US SECURITIES AND EXCHANGE COMMISSION WASHINGTON D.C. 20549
SEC FORM 10-SB
GENERAL FORM FOR REGISTRATION OF SECURITIES OF SMALL BUSINESS ISSUERS
Under Section 12(b) or (g) of The Securities Exchange Act of 1934
MILLENNIUM GROUP HOLDINGS, INC. --------------------------------------------- (Exact name of small business issuer as specified in its charter)
DELAWARE 04-3401858 -------- ------------ (State or other jurisdiction of (I.R.S. Employer incorporation or organization) Identification No.)
230 Boylston Street, Chestnut Hill, MA 02467 -------------------------------------------- (Address of Principal executive offices)
(617) 964-2440 -------------- (Issuer's telephone number)

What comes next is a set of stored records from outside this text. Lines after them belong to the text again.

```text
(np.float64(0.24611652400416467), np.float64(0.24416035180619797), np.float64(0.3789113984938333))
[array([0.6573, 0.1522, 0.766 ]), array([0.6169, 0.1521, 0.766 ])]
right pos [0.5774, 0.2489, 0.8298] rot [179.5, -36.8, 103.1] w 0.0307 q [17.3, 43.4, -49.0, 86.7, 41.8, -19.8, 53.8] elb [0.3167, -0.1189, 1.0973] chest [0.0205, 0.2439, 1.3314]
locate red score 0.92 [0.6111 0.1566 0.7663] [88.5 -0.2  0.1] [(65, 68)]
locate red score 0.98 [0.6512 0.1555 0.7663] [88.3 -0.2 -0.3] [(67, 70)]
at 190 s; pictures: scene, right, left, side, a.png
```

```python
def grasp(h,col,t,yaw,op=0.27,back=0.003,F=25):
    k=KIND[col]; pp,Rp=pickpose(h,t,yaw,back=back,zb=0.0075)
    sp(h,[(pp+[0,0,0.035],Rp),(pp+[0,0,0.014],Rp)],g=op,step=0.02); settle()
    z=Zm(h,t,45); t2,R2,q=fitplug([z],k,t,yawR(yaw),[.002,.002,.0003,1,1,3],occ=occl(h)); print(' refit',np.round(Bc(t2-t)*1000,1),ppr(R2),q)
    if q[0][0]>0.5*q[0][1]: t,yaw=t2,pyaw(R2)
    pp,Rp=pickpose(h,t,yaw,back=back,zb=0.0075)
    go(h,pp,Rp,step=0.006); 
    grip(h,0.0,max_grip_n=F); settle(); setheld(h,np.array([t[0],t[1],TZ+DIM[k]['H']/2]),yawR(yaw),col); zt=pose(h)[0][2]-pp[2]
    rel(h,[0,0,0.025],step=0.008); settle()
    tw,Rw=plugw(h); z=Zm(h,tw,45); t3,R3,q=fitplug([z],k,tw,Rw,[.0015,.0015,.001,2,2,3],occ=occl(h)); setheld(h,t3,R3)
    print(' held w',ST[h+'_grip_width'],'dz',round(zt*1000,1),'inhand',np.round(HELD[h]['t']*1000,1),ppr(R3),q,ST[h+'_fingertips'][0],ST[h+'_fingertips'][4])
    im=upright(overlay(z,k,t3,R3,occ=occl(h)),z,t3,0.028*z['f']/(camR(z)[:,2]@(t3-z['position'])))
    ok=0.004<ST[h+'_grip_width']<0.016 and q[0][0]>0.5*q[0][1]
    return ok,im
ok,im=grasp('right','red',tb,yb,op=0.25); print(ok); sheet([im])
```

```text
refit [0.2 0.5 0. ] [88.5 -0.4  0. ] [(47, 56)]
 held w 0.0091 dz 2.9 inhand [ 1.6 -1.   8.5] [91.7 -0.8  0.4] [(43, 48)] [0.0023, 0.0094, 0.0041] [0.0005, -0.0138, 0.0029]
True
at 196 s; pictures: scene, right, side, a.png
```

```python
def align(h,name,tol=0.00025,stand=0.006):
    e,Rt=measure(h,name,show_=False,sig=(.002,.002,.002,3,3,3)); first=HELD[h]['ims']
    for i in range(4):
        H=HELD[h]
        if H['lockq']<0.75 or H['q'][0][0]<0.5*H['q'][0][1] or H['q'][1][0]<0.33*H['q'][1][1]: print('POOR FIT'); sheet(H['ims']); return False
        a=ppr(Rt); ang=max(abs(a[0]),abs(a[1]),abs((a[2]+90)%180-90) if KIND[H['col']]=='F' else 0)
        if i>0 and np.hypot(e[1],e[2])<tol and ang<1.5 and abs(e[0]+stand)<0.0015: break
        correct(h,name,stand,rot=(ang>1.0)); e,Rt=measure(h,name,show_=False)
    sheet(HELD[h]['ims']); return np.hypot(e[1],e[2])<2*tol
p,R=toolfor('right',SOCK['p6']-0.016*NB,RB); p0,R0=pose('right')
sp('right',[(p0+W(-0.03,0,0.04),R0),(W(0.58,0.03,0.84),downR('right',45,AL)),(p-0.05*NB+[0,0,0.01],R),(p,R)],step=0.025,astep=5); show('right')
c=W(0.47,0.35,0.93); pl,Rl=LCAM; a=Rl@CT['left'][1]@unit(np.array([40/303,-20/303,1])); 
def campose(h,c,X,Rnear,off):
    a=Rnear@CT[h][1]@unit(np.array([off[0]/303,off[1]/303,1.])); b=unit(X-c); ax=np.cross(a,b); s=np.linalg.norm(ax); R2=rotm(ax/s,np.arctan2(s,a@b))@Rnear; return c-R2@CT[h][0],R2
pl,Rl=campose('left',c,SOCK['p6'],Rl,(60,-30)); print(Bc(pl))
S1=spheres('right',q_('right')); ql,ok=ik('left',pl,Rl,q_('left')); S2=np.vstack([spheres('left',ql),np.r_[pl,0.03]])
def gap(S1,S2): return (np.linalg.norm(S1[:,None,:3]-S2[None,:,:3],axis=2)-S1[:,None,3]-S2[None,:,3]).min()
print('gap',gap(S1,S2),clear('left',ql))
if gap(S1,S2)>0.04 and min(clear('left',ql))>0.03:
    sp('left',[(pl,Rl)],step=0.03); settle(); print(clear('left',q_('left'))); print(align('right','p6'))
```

Securities to be registered pursuant to Section 12(b) of the Act.
Title of each class Name of each exchange on which registered ------------------- ----------------------------------------- Common Stock OTCBB
Securities to be registered pursuant to Section 129(g) of the Act. Common Stock, $.001 par value
ALL COMMON STOCK DATA HAS BEEN ADJUSTED TO REFLECT A 35:1 REVERSE SPLIT EFFECTED MARCH 25, 1999
PART I
(Note: The Company has elected to follow Disclosure Alternative 3 in the preparation of this Registration Statement.)
ITEM 1. DESCRIPTION OF BUSINESS
Millennium Group Holdings, Inc. ("MGH" or the "Company"), a Delaware corporation, provides consulting services and investing in development stage companies and projects demonstrating promise for future growth. The Company has the capability for administering and monitoring client companies as to performance against plans, adherence to strategy, ability to finance after initial investment, as well as tactical advice so that each company might take advantage of short- term opportunities. The executive officers and other personnel of the Company have experience, which allows the Company to focus on virtually every aspect of the business mix of each client company.
One of the most important needs of an emerging company is the need to develop the ability to sell its products or services on a sustained basis. Company personnel are equipped to provide specific strategies to client companies to develop these abilities.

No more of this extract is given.